The Private sector pays for them because the police stopped coming.
That is the danger trend. Private Police walking the streets.Private police in gated areas. Private Police in retail parks.
Who would want that?
“Libertarians”.
Did Labour invent the Special Constabulary? No. Could Specials ever replace the regular force? No. There are something like 30,000 regular officers in London and 3000 Specials doing on average two shifts a month. They add a little bit of extra coverage there is absolutely no way that they could cover London if the regular officers went on strike or whatever.
I doubt many Specials sign up because they want to help Ms Smith keep her stats happy. Why would any government discourage people from volunteering?
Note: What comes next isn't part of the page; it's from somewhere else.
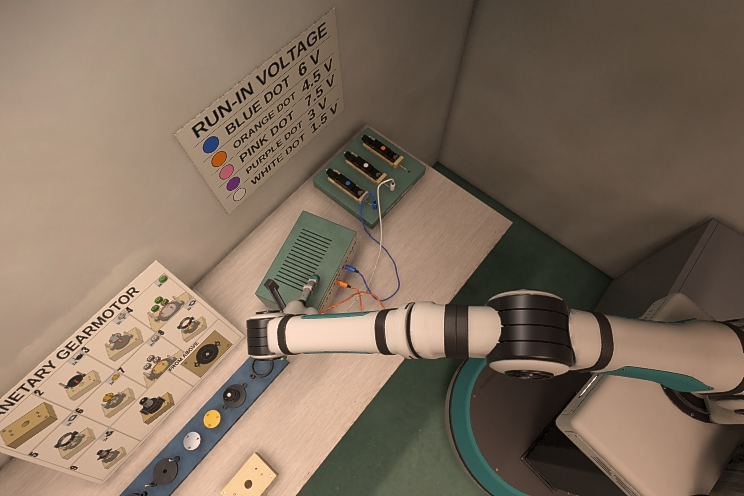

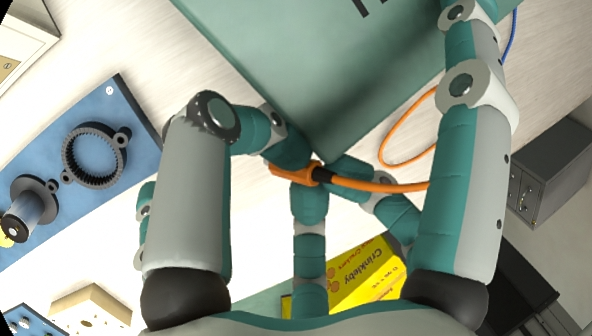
BE, of course they’re aren’t enough to cover the full-time force, and I would hate to see people not volunteer, but the point of this post was to point out that the government is placing an increasingly heavy reliance on people who either (a) don’t get paid very much – PCSOs, or (b) don’t get paid at all – Specials.
In my opinion, this is because the government is deliberately squeezing police authority budgets, which is forcing the police to use more PCSOs and Specials because they are cheaper. Nothing you have said has addressed this concern. What would you say if the government starting cutting the education or healthcare budget and forced local councils to employ volunteer teachers and doctors? I wouldn’t criticise those who wished to volunteer for public service, but that doesn’t make it acceptable for the government to take advantage of their goodwill to save themselves some cash.